If you want to create memorable customer experiences, you need to understand your target audience before initiating any marketing efforts. This means digging deep to empathize with your customers by learning what is going on inside their heads, their needs, and what they feel when interacting with your products or service. From this knowledge, you can effectively market to your customers by reaching them on a visceral level.

Customer empathy maps are a great way to do just that by helping you see the business world through the customer’s eyes. Let's explore customer empathy and how you can create a customer empathy map to extrapolate and visualize the data to create tailored customer experiences.


What is Customer Empathy?

 

Empathy is the ability to understand and share the feelings of an external party to form a deeper understanding of their needs and motivations. Customer empathy can be defined as the ability for organizations to understand the feelings customers have when using their products or services.

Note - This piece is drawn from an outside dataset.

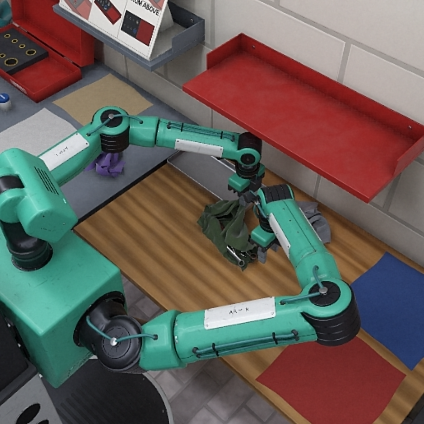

Therefore, customer empathy maps are a tool used to visualize customers' emotional experiences when interacting with your organization's products or services. As you can imagine, people are complex with unique needs and motivations, and putting customer empathy into action is no simple task. It requires a deep analysis of customer psychology to deliver results.

Customer Empathy Map
Customer_Empathy_Map-FINAL-Graphic

6 Elements to Consider for Your Customer Empathy Map


Companies should use empathy maps throughout any UX or CX process to establish common knowledge among teams. To help you better understand and prioritize customer needs, here are six elements to consider from the very beginning of the empathy mapping process:

1. Customer Gains

What goals does the customer persona have? Can they achieve these goals with your product or service?

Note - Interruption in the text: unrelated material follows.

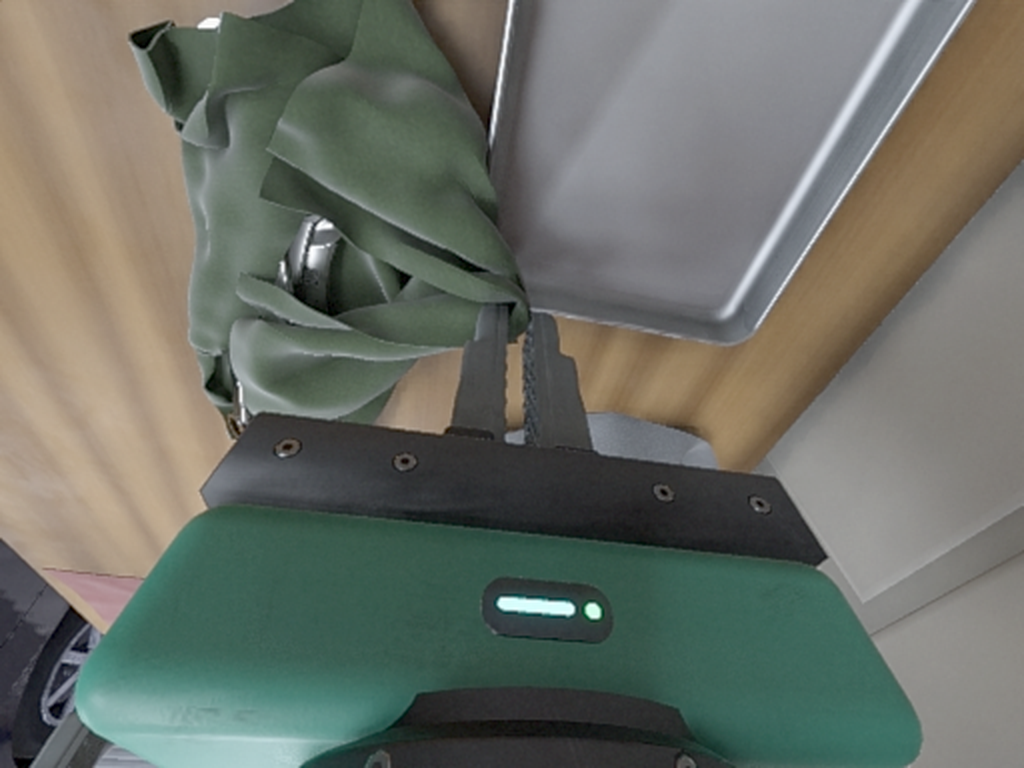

This section covers what the customer stands to gain by using your solution. Getting what they want, fulfilling needs, and achieving goals are all customer gains.

2. Customer Pains

Customer pain points are never fun to deal with — for you or the customer. Such pain points could be minor annoyances when using your product or service, like a UI bug or an unnecessary step in your checkout process. These could also be major inconveniences, such as your support team taking too long to answer tickets, or server downtime reducing availability.

By adding pain points to your customer empathy map, you create targets for improvement. From there, you can move to strategizing and figuring out how to overcome these pain points to improve the customer experience.

3. What Do You Think?

What thoughts does your product or service provoke in users? What emotions do they feel while using your solution? Are they impressed, happy, or content?

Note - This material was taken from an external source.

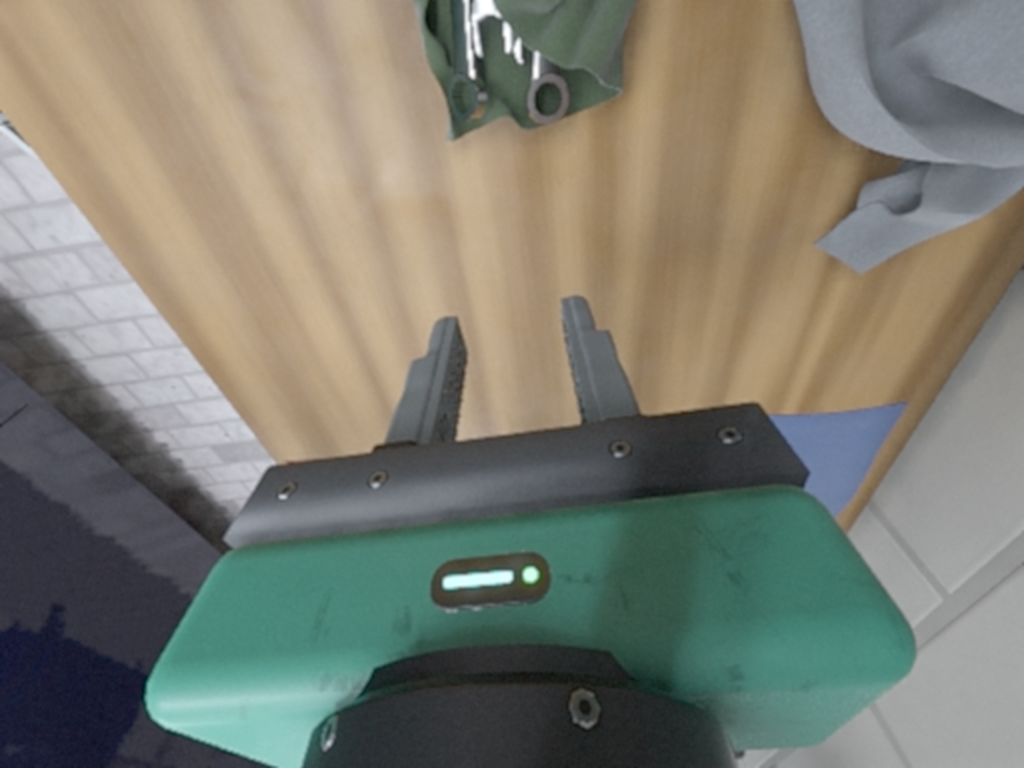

Perhaps they are frustrated, annoyed, or unhappy. Thoughts and emotions are an important part of the customer empathy map. This helps you understand what truly matters to your customers. Cultural analysis also applies here to help manage customer reactions at a macro level. Perform user research and ask end users questions to develop empathy.

4. What Do You Hear?

We don’t mean your choice of music in your marketing materials, but rather what customers hear about your enterprise. Who is talking about you? What are they saying? Is it positive or negative?

Consumers may have friends and family who know your brand and have an opinion. Businesses may follow think tanks like Gartner or G2 Reviews and hear about you through those channels.

You also have the social media crowd, blogs and case studies, and news channels. Being aware of what customers hear about your business is integral to the customer empathy map. A range of user personas would help you understand the nuances between demographics and countries.

5. What Do You See?

What users see in your industry, compared to at your enterprise, is crucial. How does your business shape up to the competition? Does your reputation hold up against competitors?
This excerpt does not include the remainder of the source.